Лишь оно, это упорное, быть может и обреченное, но наверняка не напрасное отрицание всё более нагло утверждавшего себя зла, могло быть мандатом доверия и пропуском в ту компанию.

И не потому, что среди них насаждалось иное, сектантское единомыслие и единочувствование, и не потому, что в фанатизме горячности всякий, заподозренный в компромиссе с режимом, автоматически зачислялся в ренегаты-коллаборационисты. Нет и нет! Им хватало и логики, и гибкости, чтобы не быть скудоумными догматиками, но понимать суровые реальности и пределы возможного.

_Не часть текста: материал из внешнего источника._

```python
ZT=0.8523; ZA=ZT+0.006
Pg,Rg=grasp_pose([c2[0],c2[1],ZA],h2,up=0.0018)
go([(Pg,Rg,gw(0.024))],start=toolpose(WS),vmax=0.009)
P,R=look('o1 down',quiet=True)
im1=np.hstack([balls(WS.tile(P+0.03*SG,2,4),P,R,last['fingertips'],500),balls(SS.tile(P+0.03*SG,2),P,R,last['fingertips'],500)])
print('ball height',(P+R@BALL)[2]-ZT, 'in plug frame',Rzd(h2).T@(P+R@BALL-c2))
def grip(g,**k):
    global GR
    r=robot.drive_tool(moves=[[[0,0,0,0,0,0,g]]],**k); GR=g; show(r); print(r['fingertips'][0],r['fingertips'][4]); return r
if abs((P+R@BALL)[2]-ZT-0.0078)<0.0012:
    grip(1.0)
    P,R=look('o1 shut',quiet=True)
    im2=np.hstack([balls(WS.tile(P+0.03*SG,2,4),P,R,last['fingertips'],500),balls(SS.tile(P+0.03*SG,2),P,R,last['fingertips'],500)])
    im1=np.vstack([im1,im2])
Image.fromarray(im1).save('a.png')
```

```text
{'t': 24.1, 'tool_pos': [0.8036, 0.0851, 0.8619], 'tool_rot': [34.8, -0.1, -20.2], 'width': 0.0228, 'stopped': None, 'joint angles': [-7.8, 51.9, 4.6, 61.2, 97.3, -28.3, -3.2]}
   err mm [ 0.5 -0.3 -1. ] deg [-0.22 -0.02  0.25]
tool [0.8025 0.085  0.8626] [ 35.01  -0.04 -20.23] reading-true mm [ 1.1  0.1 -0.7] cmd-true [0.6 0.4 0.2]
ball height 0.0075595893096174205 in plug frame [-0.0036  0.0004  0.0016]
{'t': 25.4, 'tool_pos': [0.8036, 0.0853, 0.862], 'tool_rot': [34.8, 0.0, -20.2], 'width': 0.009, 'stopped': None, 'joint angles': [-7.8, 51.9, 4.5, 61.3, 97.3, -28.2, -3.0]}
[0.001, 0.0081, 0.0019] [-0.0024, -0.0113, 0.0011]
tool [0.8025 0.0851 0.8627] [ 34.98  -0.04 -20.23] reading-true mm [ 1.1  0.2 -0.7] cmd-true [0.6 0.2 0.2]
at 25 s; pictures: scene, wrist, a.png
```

Но так или иначе, тут надлежало следовать той заповеди трудно и честно живущей молодости, что зазорно молиться двум богам, зазорно и подло быть счастливым в окружении несчастных, а, значит, всякое извиняющее, конформное допущение духовного растления, творившегося в русской жизни семидесятых, — есть прямая измена высшим предназначениям народной судьбы.

Такие то были люди. Живые. Мучающиеся. Пробивающиеся к сути вещей. Способные срываться. Теряться. Ошибаться. Порой — слишком нетерпеливые. Порой — тонувшие в трясине безверия. Предельно самолюбивые. Зачастую озлобленные. Но изначально — чистые и готовые платить полноценной монетой за всё, что исповедовали и воспевали. И, добавлю важнейшее: на каждом из них действительно лежала мета Божьего поцелуя — таланта.

Гармония отношений?

Её не было, конечно, да и быть не могло там, где на одном городском пятачке сходилось столько недюжинных, честолюбивых молодых людей. Но созвучие помыслов, но общий воздух созидания, дыхательная смесь пылкой преданности искусству — вот что соединяло и главенствовало в той давнишней компании, на тех дружеских вечерах. И на устах у всех не то как заклинание, не то как пароль звучало твоё имя: «А вот Зубков...», «Тут бы Зубков сказал...», «А помните — у Зубкова...»

Знал ли ты об этом? И если знал — что значило это для тебя, для твоего самоощущения, в громадном чужом городе?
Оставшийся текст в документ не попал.